Evaluation of sampling frequency from groundwater resources on pollution source identification characteristics

Groundwater is an important natural resource that is widely used for supplying domestic, industrial and agricultural demands. In the past decades, due to increasing detections of pollutants, monitoring and protection of groundwater resources as well as remediation of contaminants have been the main tasks in groundwater management. Results of quality monitoring systems and some outspread sampling on quality of groundwater resources showed the existence of different pollutant sources that due to lack of timely detection cause to severe pollution in groundwater resources. As an instance, Tehran refinery is reason of huge oil compounds leakage to Tehran aquifer. To solve this problem, it is necessary to design and perform a quality monitoring system for detecting pollution leakage from the probable point sources simultaneous with designing refinery facilities. Sampling frequency is one of the main parameters of quality monitoring in groundwater resources. With decreasing the sampling frequency the probability of pollution detection is increased while the related sampling costs are also increased. Increasing the sampling frequency causes to decrease the cost and probability of contamination detection. According to importance of this topic in problem of pollution monitoring, in this paper, sampling frequency intervals of groundwater resources in the contamination event were evaluated. Moreover, appropriate sampling frequency and their location with regards to predefined levels of decision-maker and stakeholders were also suggested.
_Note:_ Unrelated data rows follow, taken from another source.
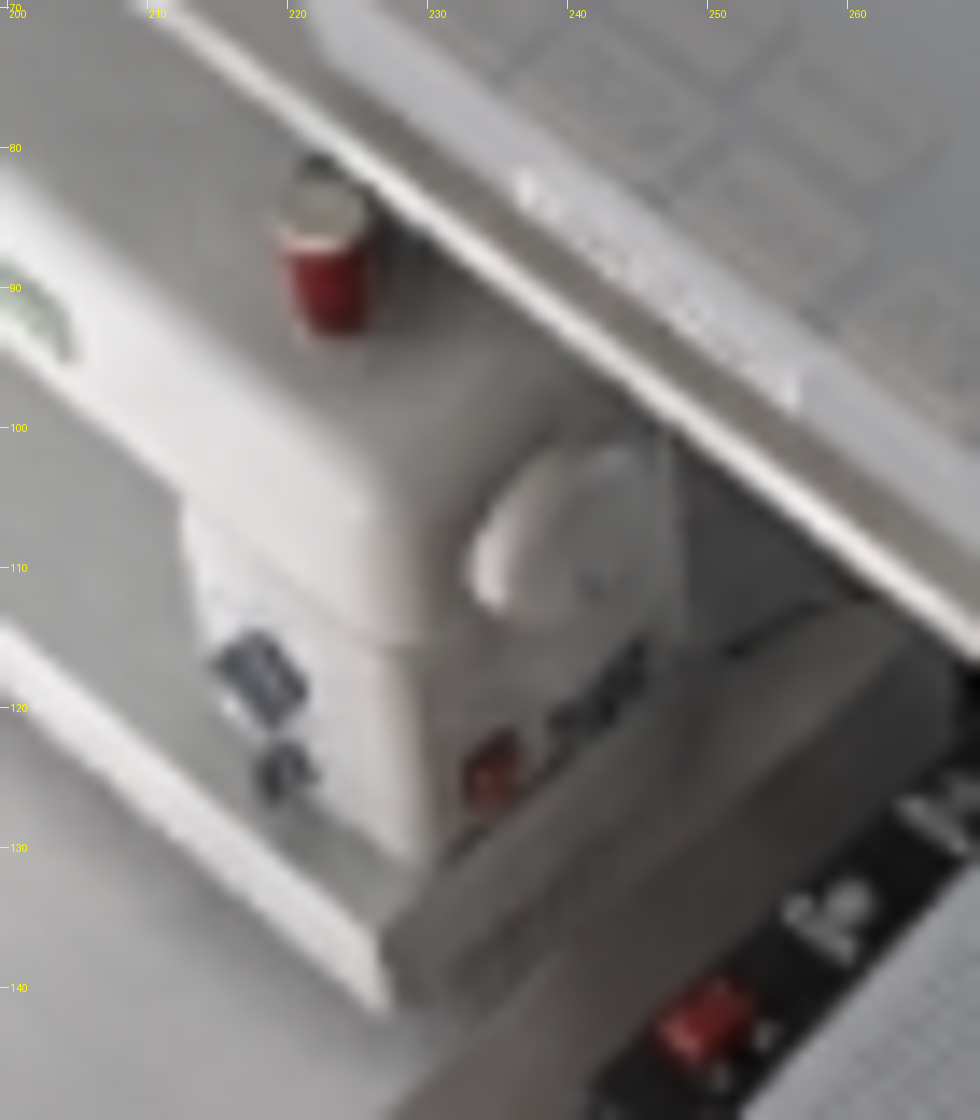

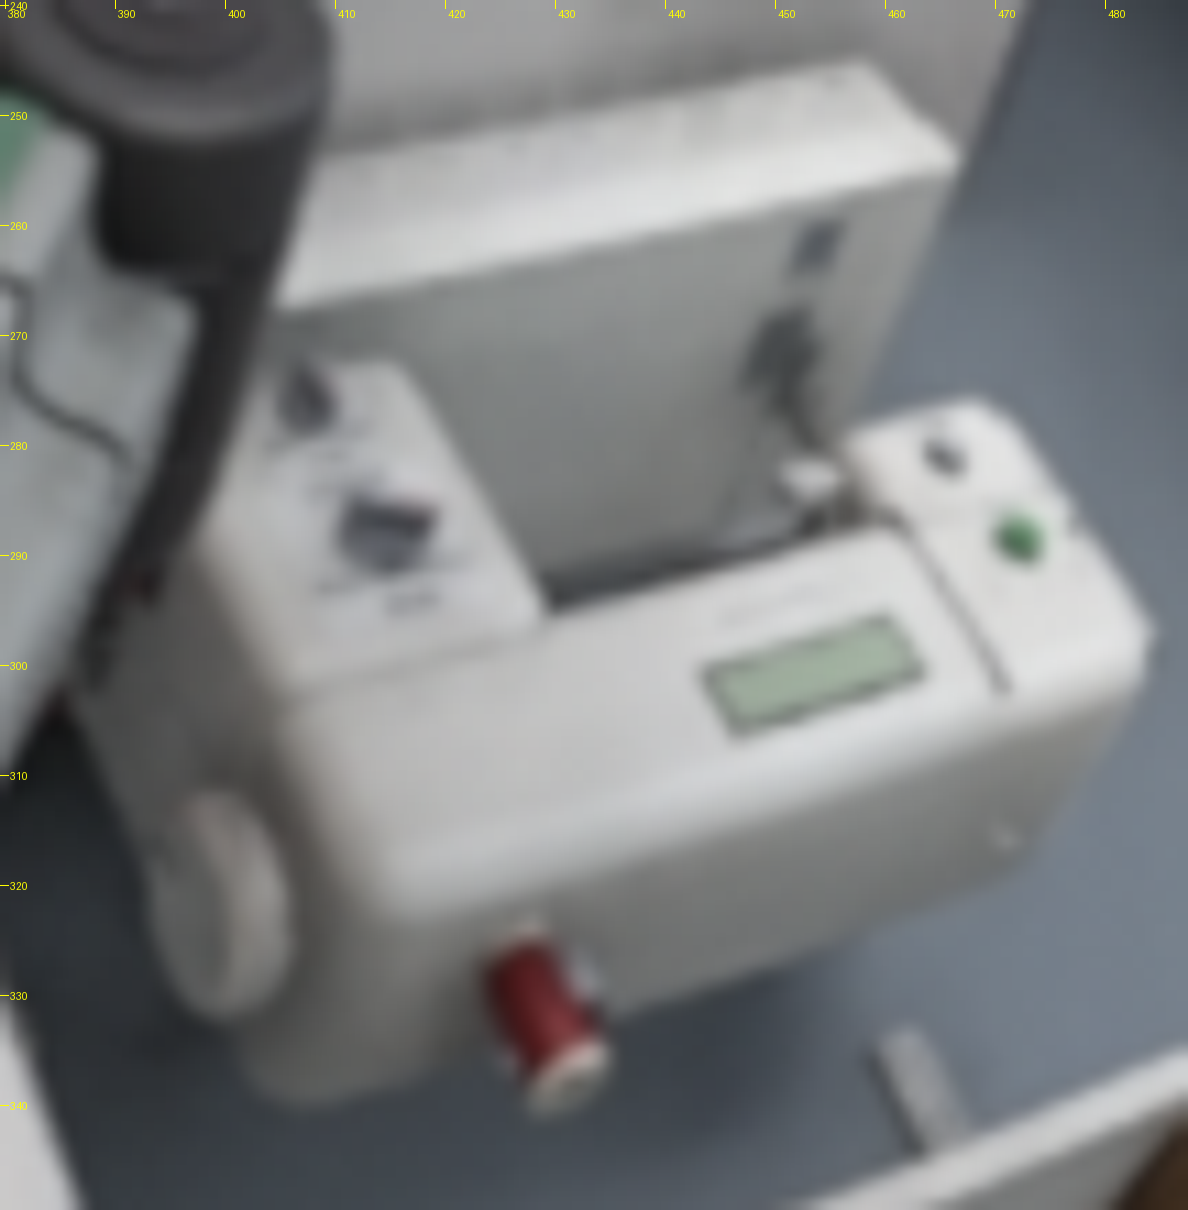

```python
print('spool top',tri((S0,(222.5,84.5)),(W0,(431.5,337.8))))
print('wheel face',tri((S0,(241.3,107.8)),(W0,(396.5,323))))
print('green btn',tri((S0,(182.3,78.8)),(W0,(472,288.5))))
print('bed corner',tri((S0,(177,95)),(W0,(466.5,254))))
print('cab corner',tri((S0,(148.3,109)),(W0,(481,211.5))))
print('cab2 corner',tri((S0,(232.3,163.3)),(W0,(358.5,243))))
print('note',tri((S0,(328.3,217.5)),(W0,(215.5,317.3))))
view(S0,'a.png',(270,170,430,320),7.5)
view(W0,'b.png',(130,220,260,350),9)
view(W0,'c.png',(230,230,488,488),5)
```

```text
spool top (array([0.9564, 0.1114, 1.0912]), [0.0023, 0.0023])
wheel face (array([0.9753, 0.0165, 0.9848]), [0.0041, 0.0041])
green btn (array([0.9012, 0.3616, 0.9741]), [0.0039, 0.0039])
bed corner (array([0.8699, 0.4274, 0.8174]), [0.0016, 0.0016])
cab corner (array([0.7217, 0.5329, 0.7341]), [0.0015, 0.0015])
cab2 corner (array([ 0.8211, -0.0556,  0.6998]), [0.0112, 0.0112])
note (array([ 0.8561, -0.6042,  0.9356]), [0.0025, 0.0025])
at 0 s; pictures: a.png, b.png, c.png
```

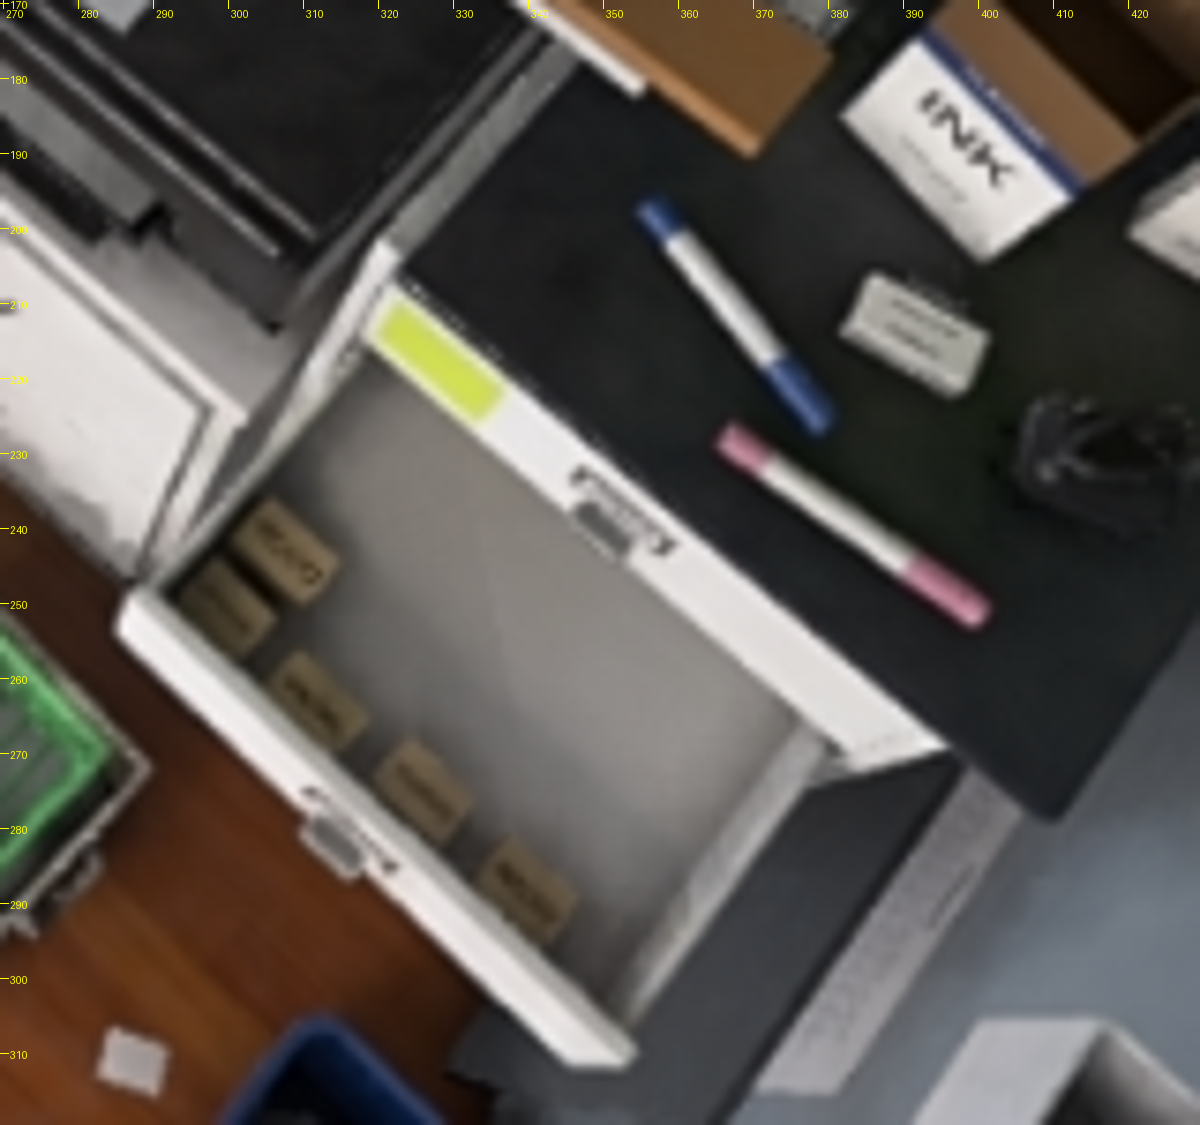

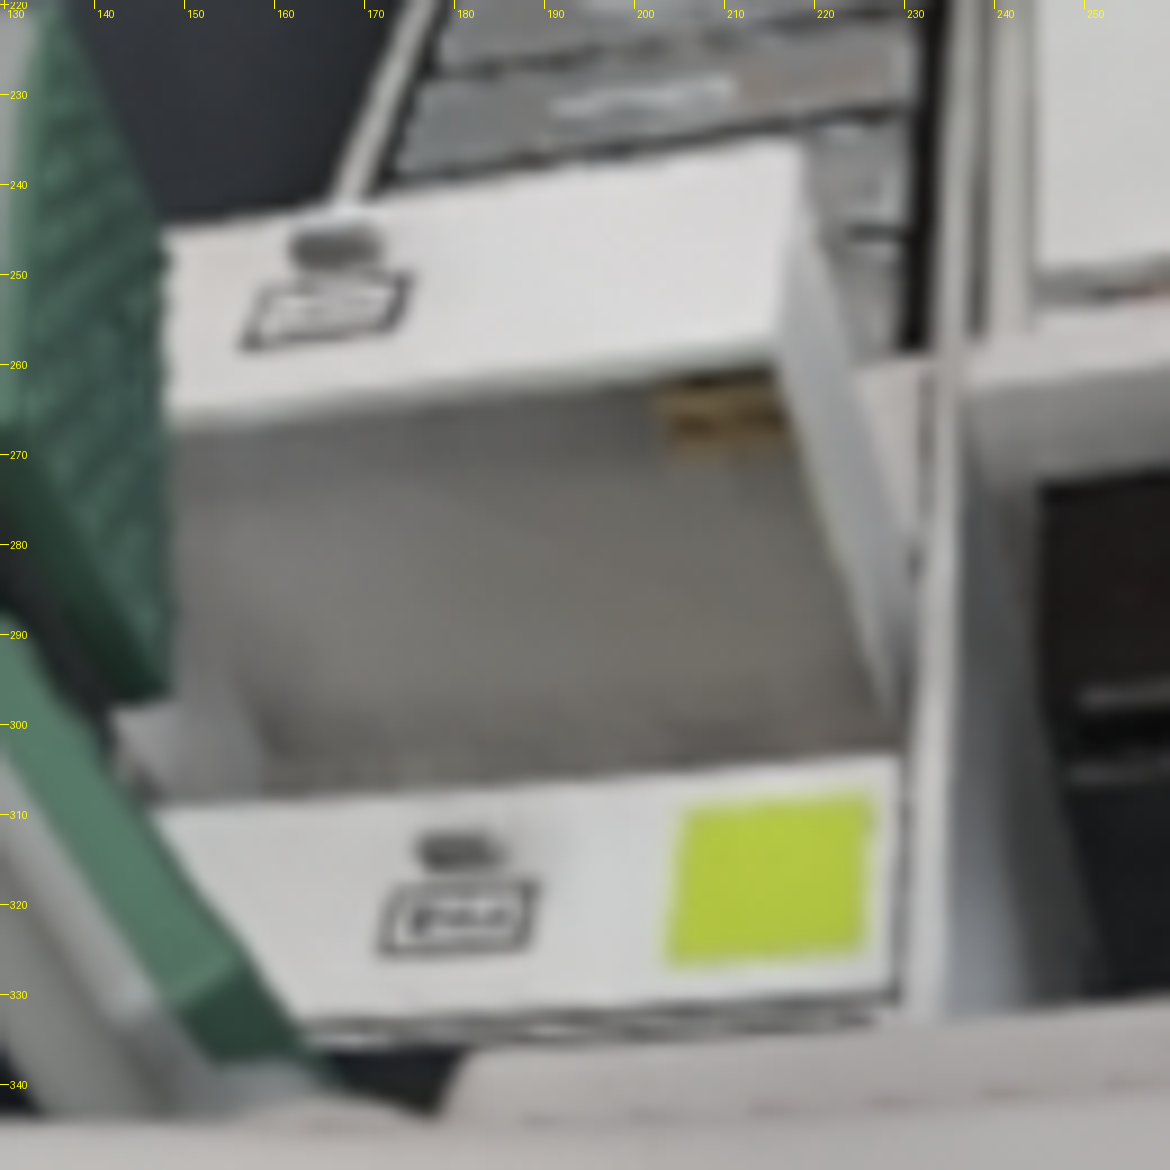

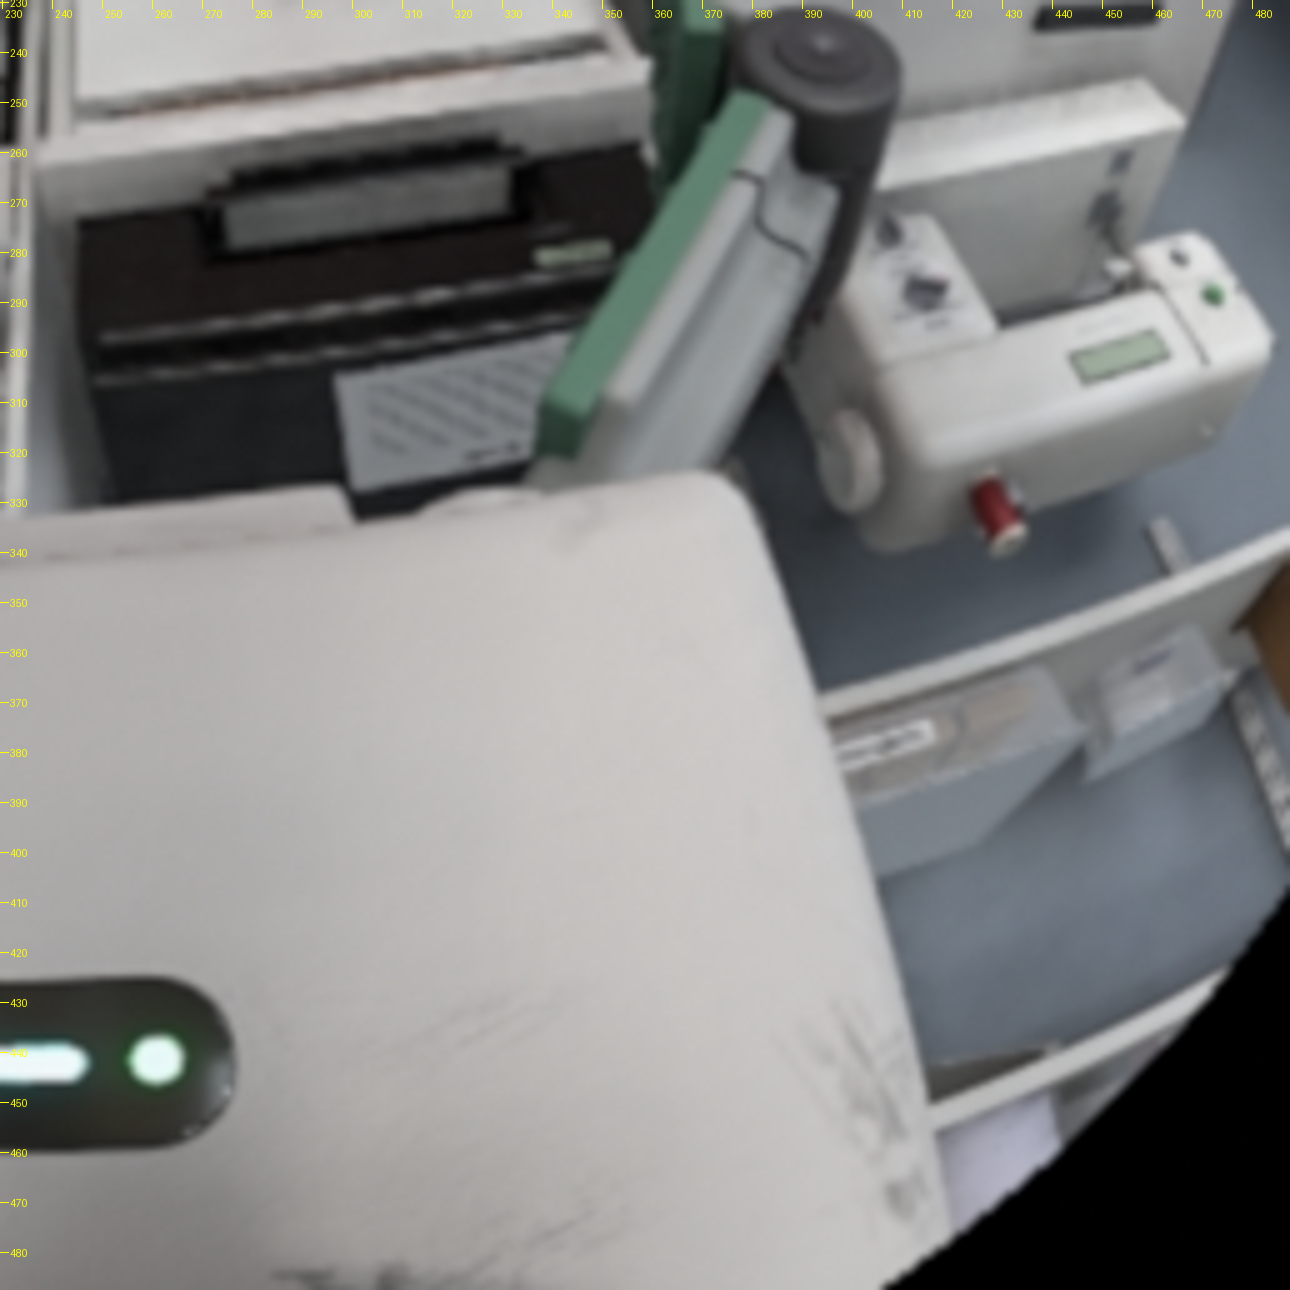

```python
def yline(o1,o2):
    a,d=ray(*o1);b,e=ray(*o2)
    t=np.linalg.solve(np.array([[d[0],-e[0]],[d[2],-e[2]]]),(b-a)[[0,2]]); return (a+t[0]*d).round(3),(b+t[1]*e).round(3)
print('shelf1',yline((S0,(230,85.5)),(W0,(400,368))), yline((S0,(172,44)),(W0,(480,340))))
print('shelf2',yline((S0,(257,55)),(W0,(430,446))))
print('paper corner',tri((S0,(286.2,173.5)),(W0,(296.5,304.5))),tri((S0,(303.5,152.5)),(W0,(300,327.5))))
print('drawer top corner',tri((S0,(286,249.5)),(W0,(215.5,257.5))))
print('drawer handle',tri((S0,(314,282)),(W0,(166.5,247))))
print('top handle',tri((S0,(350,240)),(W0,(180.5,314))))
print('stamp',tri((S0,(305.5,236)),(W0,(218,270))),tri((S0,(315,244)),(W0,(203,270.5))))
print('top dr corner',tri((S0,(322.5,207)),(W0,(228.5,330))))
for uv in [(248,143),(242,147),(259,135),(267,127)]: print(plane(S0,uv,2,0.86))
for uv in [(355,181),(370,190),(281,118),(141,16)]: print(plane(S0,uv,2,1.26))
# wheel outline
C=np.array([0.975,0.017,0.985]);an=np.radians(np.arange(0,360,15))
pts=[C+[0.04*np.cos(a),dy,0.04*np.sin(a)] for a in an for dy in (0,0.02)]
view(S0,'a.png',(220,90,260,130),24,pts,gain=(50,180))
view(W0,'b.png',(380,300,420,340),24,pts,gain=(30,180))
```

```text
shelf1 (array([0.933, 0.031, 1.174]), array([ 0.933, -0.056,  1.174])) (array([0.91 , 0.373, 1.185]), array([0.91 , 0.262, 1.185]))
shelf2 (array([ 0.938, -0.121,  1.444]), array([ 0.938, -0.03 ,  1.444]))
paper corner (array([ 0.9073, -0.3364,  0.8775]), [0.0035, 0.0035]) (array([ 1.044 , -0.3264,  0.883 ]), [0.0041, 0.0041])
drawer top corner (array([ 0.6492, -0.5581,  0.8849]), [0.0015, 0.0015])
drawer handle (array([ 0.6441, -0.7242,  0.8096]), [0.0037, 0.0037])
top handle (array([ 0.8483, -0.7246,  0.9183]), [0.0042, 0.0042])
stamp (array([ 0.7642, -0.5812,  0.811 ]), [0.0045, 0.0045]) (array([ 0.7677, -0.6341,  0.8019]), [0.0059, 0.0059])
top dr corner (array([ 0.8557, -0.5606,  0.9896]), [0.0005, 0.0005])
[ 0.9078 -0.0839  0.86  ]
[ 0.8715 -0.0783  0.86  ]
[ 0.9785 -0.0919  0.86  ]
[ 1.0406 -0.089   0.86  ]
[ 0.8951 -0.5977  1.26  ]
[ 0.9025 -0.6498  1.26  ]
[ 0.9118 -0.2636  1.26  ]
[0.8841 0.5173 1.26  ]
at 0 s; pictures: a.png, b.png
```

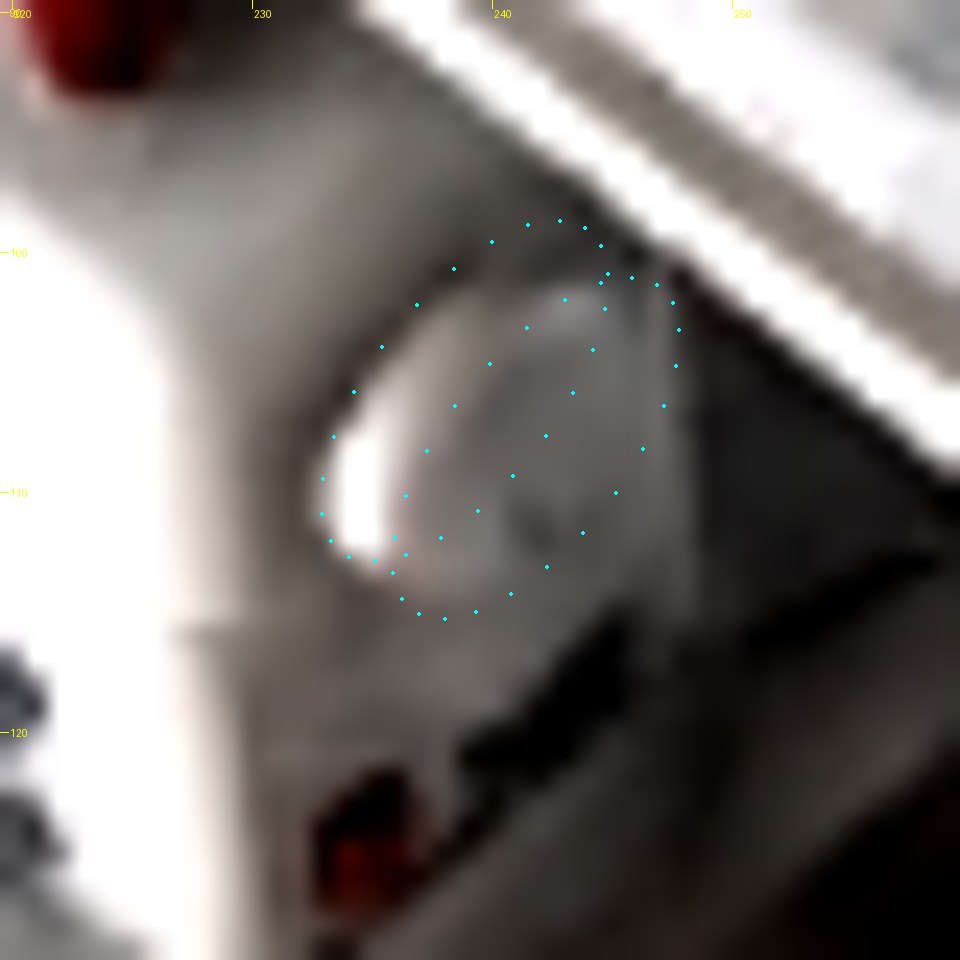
Proposed algorithm in this research was comprised of multi-objective optimization model namely Non-dominated Sorting Genetic Algorithm-II (NSGA-II) and MODFLOW and MT3D simulation models. Performance of the proposed approach was evaluated with available information of groundwater resources in the part of Tehran refinery.
In the proposed methodology, at first, groundwater quality and quantity simulation models calibrated and verified, using the available sampling data of the study area. Total petroleum carbon (TPH) was considered as water quality indicator. Monte Carlo analysis was used to represent the uncertainty in spatial and temporal distribution of water quality. 2000 number of simulations assumed in Monte Carlo analysis, where TPH concentration and leakage location were considered as random variables. NSGA-II was implemented with the aim of minimizing the number of monitoring wells and undetected polluted area (cells) for deriving the location of optimal monitoring wells in the groundwater system. Based on the optimal monitoring wells selected from potential ones, sensitivity analysis was done on sampling frequency. The best sampling frequency helps decision-makers to detect the contamination via desirable monitoring costs. Moreover, support vector machine (SVM) was used to estimate the location of unknown pollution source. In this study, 37 potential monitoring wells, which completely cover the study area, were designed for detecting the probable released contamination from eight large oil tanks.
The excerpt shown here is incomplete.